There is also more damage here with a 5.8 then there would be with a quake of that size in San Francisco. There is a lot of masonry construction here, something unheard of in California. Schools are mostly make of concrete bricks. Schools in the epicenter community of Mineral VA had already opened for the year but now will be closed until after Labor Day.
And worrisome news, inspectors in a helicopter saw cracks in the upper reaches of the Washington Monument.
On another note, yesterday's Northern Virginia quake was the fourth strongest I'd experienced. While one scared the crap out of me, the others were just interesting.
And one was amusing; the 6.2 on April 24, 1984. I was at work in the stand alone computer store then in Macys San Francisco when it struck. I was talking to two business men visiting from Utah when it hit. We all stopped talking for a moment while it went through and I remember thinking, "I need to stay calm to keep them calm." Soon it was over, and they asked if it was a big one. I assured it was no big deal.

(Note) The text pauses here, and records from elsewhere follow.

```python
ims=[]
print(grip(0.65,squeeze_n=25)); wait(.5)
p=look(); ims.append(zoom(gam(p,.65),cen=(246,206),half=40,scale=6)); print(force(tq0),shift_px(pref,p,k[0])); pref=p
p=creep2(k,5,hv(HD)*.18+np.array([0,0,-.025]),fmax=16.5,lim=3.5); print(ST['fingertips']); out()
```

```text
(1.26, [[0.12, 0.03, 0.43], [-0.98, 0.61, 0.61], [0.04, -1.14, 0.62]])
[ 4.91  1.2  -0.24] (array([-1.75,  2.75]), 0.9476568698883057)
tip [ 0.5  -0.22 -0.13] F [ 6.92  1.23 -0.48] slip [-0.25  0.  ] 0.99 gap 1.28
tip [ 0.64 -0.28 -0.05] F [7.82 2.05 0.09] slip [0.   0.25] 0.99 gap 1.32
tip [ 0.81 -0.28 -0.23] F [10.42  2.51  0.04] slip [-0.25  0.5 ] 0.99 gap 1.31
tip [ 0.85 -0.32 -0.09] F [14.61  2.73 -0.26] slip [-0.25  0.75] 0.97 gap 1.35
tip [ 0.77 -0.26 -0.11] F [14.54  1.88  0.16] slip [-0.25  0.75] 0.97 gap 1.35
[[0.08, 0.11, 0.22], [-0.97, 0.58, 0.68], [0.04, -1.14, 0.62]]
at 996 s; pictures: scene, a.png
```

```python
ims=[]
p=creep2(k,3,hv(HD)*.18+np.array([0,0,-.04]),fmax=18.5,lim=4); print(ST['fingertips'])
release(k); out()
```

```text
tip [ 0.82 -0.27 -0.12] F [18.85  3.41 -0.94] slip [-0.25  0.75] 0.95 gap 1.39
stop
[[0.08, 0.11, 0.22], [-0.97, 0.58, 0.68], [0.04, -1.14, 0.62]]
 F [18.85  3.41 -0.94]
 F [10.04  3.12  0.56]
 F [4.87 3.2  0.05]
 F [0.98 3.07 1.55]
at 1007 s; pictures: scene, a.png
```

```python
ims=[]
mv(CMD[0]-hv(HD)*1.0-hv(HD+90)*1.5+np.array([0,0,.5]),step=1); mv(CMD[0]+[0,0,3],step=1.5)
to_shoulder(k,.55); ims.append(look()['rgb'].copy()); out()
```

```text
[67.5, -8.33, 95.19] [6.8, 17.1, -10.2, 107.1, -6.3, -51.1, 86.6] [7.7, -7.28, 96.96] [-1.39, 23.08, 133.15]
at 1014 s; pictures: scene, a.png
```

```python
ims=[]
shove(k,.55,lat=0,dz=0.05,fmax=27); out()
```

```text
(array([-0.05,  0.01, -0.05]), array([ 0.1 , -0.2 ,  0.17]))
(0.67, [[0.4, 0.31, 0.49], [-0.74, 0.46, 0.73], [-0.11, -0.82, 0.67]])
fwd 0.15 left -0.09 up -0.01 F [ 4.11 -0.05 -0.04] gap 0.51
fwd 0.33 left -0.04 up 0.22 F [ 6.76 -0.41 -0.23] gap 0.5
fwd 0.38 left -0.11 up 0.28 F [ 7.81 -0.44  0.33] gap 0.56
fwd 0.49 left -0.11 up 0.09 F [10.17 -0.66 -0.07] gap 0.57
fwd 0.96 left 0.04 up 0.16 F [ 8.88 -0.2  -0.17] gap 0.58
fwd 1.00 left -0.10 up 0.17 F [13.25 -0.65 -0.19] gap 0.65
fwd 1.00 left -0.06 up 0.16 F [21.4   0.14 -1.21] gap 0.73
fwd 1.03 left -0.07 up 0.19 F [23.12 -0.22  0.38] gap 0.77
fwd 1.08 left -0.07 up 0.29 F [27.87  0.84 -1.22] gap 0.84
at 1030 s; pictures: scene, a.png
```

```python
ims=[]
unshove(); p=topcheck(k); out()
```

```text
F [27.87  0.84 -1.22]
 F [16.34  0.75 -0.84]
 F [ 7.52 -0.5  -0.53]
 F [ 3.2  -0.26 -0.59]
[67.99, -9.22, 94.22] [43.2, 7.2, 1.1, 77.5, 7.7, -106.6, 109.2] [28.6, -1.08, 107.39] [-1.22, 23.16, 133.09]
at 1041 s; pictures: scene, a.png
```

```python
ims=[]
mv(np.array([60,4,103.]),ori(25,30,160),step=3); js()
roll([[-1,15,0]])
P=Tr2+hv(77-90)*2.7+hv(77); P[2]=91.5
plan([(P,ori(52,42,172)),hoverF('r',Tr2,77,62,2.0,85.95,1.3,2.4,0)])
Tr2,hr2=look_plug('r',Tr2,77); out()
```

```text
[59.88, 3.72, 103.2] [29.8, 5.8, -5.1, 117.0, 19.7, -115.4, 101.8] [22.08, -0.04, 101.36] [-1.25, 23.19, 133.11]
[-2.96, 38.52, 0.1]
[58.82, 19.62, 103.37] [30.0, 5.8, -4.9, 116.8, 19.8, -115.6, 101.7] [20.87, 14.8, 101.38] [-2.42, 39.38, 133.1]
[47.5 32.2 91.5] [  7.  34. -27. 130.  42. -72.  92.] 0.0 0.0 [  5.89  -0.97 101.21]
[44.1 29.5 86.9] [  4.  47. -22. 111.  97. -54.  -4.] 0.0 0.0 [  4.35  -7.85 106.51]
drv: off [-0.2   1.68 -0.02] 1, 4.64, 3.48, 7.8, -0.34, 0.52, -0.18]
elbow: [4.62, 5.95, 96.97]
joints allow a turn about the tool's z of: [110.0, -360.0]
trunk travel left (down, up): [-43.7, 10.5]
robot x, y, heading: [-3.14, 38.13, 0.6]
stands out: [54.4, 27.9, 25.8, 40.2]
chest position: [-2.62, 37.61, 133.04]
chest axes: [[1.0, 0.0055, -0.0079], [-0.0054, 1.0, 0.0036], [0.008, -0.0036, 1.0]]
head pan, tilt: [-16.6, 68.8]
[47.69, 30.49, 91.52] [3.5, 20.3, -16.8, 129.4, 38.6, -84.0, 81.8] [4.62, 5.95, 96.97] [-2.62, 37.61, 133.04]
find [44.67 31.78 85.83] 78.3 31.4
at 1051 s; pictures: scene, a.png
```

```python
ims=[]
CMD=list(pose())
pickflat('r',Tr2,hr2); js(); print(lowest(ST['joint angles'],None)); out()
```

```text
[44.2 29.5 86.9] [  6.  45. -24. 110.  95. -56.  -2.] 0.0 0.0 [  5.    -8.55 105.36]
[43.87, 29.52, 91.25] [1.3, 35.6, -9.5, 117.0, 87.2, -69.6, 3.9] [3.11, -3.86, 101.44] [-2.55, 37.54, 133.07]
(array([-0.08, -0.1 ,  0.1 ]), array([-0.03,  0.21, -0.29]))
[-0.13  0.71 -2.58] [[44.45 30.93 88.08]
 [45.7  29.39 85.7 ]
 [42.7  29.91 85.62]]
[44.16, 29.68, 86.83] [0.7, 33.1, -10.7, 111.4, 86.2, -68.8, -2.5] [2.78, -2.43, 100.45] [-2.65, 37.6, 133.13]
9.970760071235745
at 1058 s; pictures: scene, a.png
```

A couple minutes later, a salesperson from small electronics walked in the doorway of the department and was waited to get my attention. When I could, I asked if he needed me. "Sorry to interrupt, but we are having a pool."
I handed him a dollar, and said "Put me down for a 5.7.".
The Utah business men were astonished. "This really is a common thing for you!"
Update : Funny related story on Google Plus this morning by the author of the XKCD comic:
Google Plus link
Randal Munroe wrote :
I once heard a story (originally told by Kevin Young) about Gerson Goldhaber, who was a physicist at Lawrence Berkeley National Lab. He was talking on the phone with another physicist at SLAC near Stanford University near the end of the day on Tuesday, October 17, 1989. The SLAC physicist suddenly interrupted with, "Gerson, I have to go! There's a very big earthquake happening!" and then hung up. So Gerson stepped out into a group of people in the hall, made a big show of yawning and checking his watch, then said, "Aren't we about due for an earthquake?" Before anyone could respond, the Loma Prieta earthquake reached Berkeley, and he became a legend.
My best friend from college is from Mineral, VA, a town of a few hundred people and one stoplight, which was at the epicenter of yesterday's quake. A few years ago, he moved to Sendai, Japan, where he got an apartment just a few miles from the coast. Fortunately, he survived the March earthquake, tsunami, and nuclear meltdown. Last I heard from him, he was moving back home. He really can't catch a break.